A review by alexampersand
None Of This Is Serious by Catherine Prasifka

mysterious reflective slow-paced


There were pockets of this book that I loved, and other large parts that I really didn't. 

I thought the authors observations of internet culture, anxiety, burrowing oneself into the internet, was absolutely spot on. I found myself often taking note of quotes that so accurately and perfectly reflected my own experiences (something I haven't felt compelled to do while reading for about 10 years).

But other than these observations, everything else fell flat. 

There was an inclusion of a very big sci-fi fantasy element very early on.... that is then not developed in any way at all. For a book that deals with the human experience, and the minutia of emotions, it felt so jarring to have this one super fantastical element, and then not use it in any way at all other than simply being there.

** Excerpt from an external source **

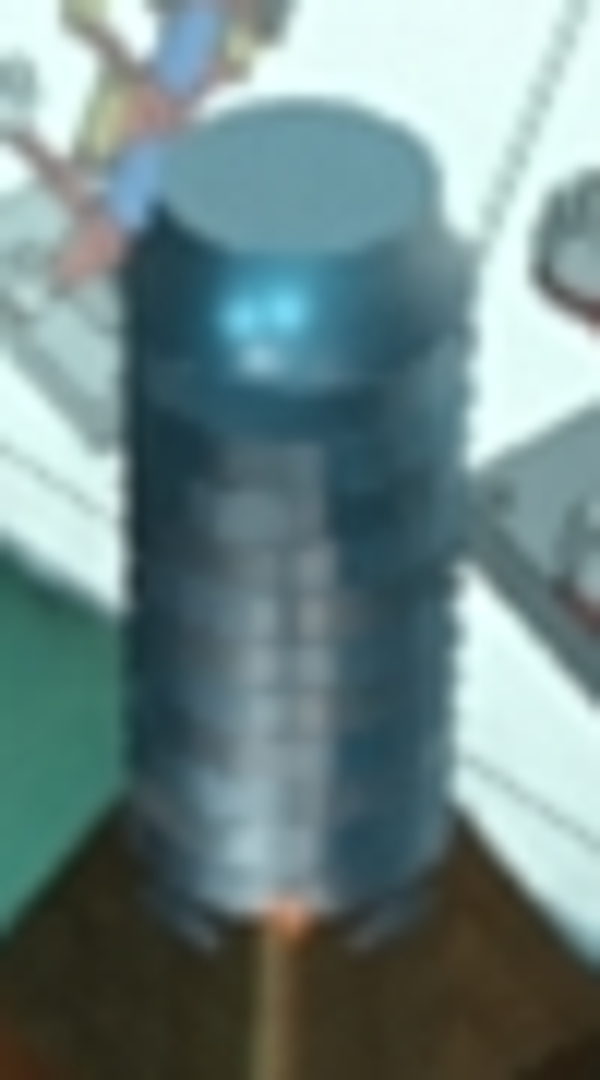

I also felt the writing style quite off-putting - the lack of quotation marks around Sophie's speech, so it's left entirely up to us to seduce what is simply her internal monologue and what are her verbalised thoughts. This led to a larger problem of unreliable narration, which can sometimes be an interesting tool, but here it really grated on me being unsure what exactly was happening versus what Sophie was simply misinterpreting, especially around her interactions with her friends and family - is everyone in the book cruel towards her, or is that simply her read of the situation? This then becomes more problematic when it gets to the topic of secual assault, and she specifically mentions that the perpetrator for a second looks "genuinely confused", leading me to wonder for a minute whether it was intended sexual assault, which is quite tricky ground to be on when writing about such a controversial subject area. 

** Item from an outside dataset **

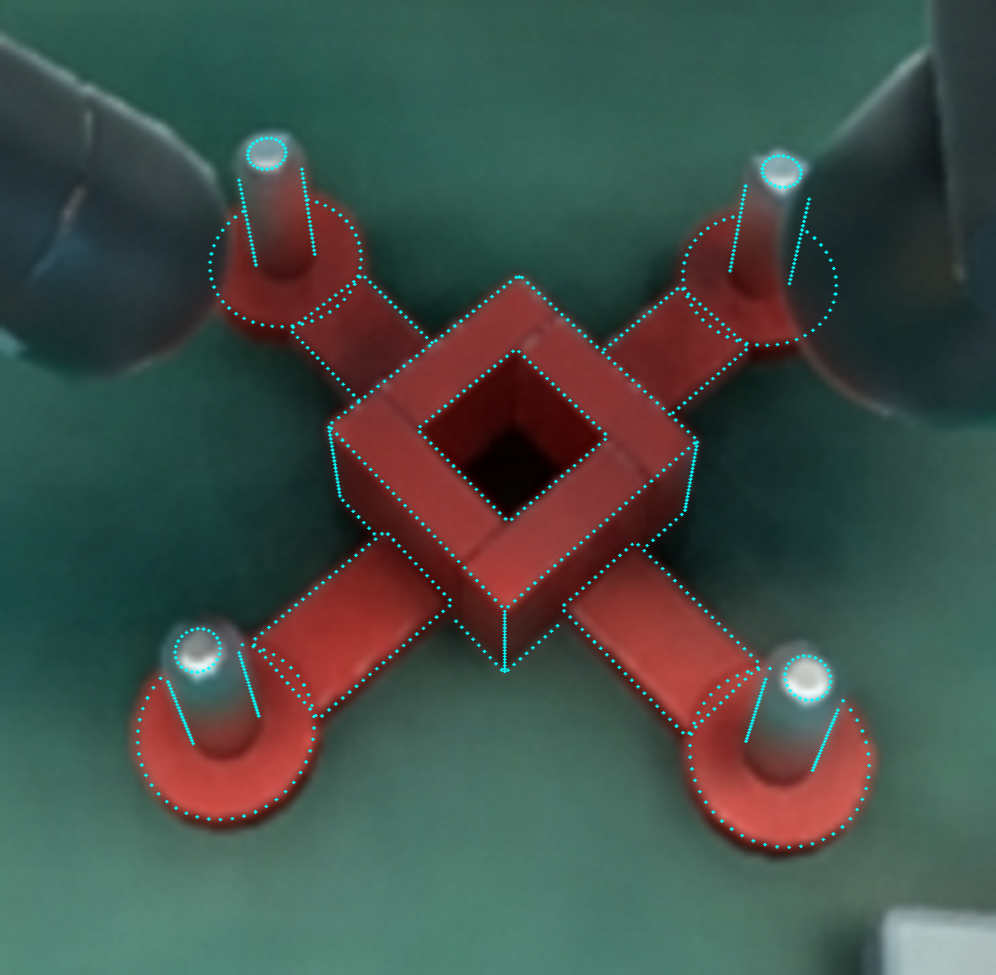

Which leads onto another big issue for me, which was the pacing. It felt like the book meandered along for the most part (almost 200 pages), before suddenly ramping up the conflict, causing a full-scale meltdown, and then very quickly resolving it, all in a mere 70 pages. 

And the resolution itself felt deeply unsatisfying. As I mentioned, for an author who seemed to really understand internet culture, it felt like the ending message was so simplified as to feel disingenuous and incredibly unsatisfying for me. "If I spend a bit less time on my phone, everything will be fine" just doesn't work for me, especially when we've seen how deep Sophie's issues seem to run within her. 

So overall... some really nice observations, but some real big stumbling blocks along the way.